In the years after World War II, the bombing of Pearl Harbor was little noted on Dec. 7 except for small, dignified ceremonies at the USS Arizona in Hawaii where it was the men who died that were remembered, not the events that led to their demise. After that attack, America rolled up its sleeves, went to work producing ships and planes and ammunition and sent her sons off to save the world. A world free of Nazi and Japanese military domination is a far greater memorial to the men of the Arizona than any structure human hands could build.
There are countries around the world whose national celebrations, indeed their entire ethnic identities, are wrapped around great defeats and disasters. They are usually small, weak countries that are only notable for being pawns in the diplomatic games of the great powers.
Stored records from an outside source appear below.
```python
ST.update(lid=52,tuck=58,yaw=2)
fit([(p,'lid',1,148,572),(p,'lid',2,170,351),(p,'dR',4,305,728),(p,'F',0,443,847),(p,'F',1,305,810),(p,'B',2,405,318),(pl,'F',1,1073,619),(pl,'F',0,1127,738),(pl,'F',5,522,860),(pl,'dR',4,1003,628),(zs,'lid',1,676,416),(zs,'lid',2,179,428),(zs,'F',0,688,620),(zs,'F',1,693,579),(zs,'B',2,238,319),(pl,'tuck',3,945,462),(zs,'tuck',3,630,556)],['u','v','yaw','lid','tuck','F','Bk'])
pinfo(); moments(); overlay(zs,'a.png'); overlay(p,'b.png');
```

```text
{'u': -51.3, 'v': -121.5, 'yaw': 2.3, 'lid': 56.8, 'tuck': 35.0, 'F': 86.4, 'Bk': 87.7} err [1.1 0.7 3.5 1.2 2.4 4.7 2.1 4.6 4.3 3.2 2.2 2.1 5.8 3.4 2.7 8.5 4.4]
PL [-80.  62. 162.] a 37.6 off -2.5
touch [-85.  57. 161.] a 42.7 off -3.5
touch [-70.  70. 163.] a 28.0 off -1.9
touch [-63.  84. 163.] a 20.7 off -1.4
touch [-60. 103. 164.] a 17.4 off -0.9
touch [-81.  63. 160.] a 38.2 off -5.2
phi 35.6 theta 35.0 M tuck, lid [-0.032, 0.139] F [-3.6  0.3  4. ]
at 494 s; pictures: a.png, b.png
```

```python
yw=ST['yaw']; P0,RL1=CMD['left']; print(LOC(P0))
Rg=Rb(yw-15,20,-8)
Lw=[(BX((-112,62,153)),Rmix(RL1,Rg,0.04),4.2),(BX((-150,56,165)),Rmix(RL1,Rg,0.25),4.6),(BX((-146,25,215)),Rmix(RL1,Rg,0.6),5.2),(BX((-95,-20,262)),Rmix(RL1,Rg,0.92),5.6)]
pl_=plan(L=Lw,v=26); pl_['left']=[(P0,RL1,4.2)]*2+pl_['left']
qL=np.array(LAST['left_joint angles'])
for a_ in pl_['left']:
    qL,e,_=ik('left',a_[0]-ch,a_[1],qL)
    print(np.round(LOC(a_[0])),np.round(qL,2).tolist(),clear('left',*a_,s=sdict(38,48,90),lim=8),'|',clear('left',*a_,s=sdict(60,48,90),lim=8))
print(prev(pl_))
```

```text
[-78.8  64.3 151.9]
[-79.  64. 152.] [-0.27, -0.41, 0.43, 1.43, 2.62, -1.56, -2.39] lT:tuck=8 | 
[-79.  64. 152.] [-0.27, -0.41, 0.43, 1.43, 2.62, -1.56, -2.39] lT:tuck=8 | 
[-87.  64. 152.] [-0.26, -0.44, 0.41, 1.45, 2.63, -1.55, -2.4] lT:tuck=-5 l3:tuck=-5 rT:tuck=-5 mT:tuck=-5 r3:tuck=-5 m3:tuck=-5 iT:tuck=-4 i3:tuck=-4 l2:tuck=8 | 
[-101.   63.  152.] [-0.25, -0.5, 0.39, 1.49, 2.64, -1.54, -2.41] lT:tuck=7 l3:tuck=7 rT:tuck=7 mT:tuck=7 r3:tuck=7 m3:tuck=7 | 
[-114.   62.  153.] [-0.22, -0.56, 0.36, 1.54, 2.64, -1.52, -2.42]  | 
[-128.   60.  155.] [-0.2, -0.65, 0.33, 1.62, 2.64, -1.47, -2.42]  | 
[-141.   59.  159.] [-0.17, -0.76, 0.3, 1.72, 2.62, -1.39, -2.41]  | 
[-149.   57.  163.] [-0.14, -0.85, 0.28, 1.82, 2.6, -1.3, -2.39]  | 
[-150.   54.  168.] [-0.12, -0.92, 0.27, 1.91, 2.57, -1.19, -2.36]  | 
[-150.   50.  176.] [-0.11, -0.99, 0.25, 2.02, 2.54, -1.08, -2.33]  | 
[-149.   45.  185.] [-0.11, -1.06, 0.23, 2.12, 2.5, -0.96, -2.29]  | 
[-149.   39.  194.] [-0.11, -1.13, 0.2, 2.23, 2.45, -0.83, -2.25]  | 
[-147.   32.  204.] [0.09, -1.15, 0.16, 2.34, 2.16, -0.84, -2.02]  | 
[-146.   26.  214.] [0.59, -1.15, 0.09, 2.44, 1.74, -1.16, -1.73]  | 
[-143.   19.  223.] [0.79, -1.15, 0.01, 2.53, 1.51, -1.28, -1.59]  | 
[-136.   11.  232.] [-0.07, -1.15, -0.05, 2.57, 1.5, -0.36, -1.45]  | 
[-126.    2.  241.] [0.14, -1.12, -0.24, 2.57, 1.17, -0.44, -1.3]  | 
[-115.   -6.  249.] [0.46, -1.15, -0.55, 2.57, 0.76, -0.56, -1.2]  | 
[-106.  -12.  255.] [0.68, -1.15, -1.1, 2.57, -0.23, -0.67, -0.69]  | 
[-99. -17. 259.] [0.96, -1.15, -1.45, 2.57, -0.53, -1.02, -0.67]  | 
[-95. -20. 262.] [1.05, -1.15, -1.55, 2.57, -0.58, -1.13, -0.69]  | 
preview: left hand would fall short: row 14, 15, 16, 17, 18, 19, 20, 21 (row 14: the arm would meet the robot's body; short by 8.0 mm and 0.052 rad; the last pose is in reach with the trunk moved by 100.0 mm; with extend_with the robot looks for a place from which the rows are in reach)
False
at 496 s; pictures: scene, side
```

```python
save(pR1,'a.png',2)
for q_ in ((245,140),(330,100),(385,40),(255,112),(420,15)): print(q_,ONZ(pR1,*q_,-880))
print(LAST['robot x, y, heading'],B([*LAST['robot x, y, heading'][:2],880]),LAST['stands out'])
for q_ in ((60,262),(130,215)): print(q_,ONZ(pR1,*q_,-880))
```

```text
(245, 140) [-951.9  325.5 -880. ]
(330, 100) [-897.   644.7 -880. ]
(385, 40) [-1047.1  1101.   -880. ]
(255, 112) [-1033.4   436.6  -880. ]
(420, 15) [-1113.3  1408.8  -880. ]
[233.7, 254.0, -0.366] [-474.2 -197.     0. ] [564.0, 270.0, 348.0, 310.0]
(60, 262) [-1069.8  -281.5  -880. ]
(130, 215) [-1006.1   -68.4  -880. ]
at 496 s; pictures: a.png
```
The America of old celebrates what it has achieved, not what it suffered. July Fourth is the day we spit in the eye of the biggest empire in the world. Nov. 11 is when we forced an end to the “war to end all wars.” I think it is one of America’s greatest strengths that we focus on our accomplishments rather than our setbacks.
That’s why I was glad to see President Obama declare Patriot Day, the name that has been given to Sept. 11, a day of national service to the country. It transforms a day remembered in fear and hatred into an expression of that most American emotion, hope. Hope that we can build a better, stronger, more peaceful nation and world as a memorial worthy of those who died that day and all those who were killed in the wars that followed.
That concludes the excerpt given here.